Order the Vietnamese iced coffee—or an iced egg coffee or a fruit juice, as they have several types of drinks on offer—and make your way all the way to the fourth floor. There you can sip your delicious drink as you enjoy an amazing and incredibly relaxing view of Hoàn Kiem Lake.

6. Goi Cuon (Vietnamese Fresh Spring Rolls)

Goi cuon (Vietnamese fresh spring rolls) consist of thin vermicelli noodles, pork slices, shrimp, basil, and lettuce, all tightly wrapped in translucent banh trang (rice papers). Due to its subtle flavour, goi cuon is usually dipped into ground chillies and a hoisin-based dipping sauce topped with crushed peanuts. This popular snack or appetiser is also a healthier alternative to cha gio, which is a deep-fried egg roll made with a combination of mung bean noodles, minced pork, and various spices.

7. Bun Thit Nuong (Vermicelli Noodles With Grilled Pork)

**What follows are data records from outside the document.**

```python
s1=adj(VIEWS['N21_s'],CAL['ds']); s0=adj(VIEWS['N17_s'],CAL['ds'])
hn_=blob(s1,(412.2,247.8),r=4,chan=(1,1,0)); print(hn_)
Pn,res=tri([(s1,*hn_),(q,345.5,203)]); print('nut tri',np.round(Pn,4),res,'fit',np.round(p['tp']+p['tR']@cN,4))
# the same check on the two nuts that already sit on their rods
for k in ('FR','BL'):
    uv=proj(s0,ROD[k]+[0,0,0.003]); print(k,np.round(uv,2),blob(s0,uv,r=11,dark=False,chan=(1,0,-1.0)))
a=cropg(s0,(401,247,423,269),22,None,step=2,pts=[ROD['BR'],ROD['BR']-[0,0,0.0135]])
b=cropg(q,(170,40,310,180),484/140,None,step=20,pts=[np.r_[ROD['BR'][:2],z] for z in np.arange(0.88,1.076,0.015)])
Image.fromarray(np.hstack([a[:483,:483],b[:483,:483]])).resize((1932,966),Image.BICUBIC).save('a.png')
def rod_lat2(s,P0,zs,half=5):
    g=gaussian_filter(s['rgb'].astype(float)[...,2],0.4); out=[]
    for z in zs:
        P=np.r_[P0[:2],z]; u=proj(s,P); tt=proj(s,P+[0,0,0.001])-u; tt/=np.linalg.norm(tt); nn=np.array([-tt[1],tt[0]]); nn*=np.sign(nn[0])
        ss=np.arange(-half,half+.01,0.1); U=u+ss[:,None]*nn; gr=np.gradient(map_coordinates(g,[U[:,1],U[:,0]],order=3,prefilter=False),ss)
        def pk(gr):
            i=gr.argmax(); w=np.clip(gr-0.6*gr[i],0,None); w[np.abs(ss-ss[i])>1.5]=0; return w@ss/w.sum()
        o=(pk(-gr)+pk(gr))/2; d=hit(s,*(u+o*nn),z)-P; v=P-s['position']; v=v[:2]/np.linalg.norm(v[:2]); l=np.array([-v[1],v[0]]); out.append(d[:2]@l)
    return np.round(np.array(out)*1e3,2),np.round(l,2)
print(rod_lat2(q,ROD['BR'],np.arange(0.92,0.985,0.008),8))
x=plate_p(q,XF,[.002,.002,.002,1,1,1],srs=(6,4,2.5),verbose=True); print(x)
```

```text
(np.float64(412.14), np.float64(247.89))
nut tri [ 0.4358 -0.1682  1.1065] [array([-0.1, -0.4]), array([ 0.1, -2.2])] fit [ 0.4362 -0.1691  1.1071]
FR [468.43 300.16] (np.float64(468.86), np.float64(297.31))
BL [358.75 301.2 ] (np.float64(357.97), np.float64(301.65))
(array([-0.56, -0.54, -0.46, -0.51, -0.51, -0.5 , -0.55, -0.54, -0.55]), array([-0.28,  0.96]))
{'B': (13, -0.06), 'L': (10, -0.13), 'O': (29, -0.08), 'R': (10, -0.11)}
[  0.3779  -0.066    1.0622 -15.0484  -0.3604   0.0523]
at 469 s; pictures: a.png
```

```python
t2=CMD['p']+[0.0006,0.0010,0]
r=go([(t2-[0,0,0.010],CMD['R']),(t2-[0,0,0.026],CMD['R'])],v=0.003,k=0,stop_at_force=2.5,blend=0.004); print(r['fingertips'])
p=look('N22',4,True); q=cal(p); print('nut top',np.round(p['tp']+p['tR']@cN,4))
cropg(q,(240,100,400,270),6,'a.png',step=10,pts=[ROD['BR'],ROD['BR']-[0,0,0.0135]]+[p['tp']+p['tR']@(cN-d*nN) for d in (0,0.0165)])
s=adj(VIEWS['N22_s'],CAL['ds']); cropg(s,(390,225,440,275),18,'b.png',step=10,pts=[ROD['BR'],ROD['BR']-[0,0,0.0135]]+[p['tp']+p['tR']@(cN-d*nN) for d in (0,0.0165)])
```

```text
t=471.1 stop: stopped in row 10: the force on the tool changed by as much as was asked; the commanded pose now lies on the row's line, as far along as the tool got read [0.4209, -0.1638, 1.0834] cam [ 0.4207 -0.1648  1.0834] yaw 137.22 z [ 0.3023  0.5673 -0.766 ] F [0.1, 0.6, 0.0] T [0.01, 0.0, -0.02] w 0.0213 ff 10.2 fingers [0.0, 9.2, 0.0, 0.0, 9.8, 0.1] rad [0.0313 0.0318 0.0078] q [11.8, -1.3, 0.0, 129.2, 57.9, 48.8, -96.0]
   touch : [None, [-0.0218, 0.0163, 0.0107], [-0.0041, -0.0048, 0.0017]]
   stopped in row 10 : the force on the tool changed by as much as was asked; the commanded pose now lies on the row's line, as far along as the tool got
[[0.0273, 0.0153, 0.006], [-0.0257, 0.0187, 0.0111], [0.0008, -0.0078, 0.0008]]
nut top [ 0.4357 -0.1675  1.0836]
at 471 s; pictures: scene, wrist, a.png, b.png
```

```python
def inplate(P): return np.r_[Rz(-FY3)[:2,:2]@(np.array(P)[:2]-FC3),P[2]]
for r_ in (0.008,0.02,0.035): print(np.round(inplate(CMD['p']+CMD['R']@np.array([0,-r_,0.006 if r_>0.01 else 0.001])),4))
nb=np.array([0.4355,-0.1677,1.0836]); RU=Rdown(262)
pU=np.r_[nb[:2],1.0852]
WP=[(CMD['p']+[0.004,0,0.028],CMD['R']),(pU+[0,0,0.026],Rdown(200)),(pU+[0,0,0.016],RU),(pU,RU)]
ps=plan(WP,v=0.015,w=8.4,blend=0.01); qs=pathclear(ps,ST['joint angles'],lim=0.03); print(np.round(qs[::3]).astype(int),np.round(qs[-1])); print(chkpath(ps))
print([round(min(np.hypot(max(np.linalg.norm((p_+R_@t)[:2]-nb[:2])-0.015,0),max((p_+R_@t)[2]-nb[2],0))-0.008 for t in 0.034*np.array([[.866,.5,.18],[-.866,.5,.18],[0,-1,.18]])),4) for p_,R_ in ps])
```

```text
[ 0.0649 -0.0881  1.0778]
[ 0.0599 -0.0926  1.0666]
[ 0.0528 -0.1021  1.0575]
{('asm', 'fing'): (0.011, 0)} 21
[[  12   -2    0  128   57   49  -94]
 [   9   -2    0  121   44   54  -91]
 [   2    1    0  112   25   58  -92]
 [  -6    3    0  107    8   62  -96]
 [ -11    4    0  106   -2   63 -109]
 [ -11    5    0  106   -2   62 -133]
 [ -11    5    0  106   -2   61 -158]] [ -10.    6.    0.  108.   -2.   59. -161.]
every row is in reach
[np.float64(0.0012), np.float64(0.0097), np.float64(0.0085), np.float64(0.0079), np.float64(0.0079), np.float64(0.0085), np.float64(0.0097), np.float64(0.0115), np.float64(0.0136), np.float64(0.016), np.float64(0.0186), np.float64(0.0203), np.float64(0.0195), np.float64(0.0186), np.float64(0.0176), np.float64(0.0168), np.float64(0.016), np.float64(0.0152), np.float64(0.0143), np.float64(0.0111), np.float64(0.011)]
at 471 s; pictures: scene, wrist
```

Bun thit nuong comprises thin vermicelli rice noodles, chopped lettuce, sliced cucumber, bean sprouts, pickled daikon, basil, chopped peanuts, and mint, topped with grilled pork shoulder. Unlike most noodle dishes, it doesn’t come in a soup or broth, but with a side of nuoc cham sauce for diners to mix into for a flavourful ensemble. While bun thit nuong is quite filling on its own, you can also try another variation called bun thit nuong cha gio, which is topped with sliced cha gio (deep-fried Vietnamese spring rolls).

8. Banh Cuon (Rolled Cake)

Also known as rolled cake, banh cuon is great for when you’re feeling peckish whilst sightseeing in Vietnam. A combination of ground meat (chicken, shrimp, or pork), minced wood ear mushroom, onions, Vietnamese ham (cha lua), steamed beansprouts, and cucumbers that’s wrapped in a steamed rice flour sheet, its overall taste is surprisingly mild despite the savoury ingredients. For added flavour, you can dip the banh cuon into nuoc cham sauce. Due to its popularity amongst travellers, you can easily spot plenty of roadside vendors selling banh cuon close to tourist sights and nightlife districts.

9. Xoi Xeo (Sweet Sticky Rice)

Xoi xeo is a sweet-savoury Vietnamese snack that’s typically topped with green mung bean paste, soy sauce, and dried shallots. For a more substantial meal, many restaurants now offer a variety of ingredients such as pate, boiled chicken, cha lua (Vietnamese ham), marinated pork belly, or preserved eggs. A basic bowl typically costs VND 15,000, while add-ins range between VND 15,000 and VND 30,000. Xoi xeo can also be enjoyed for dessert, which consists of dried coconut shavings, roasted sesame seeds, and crystallised sugar.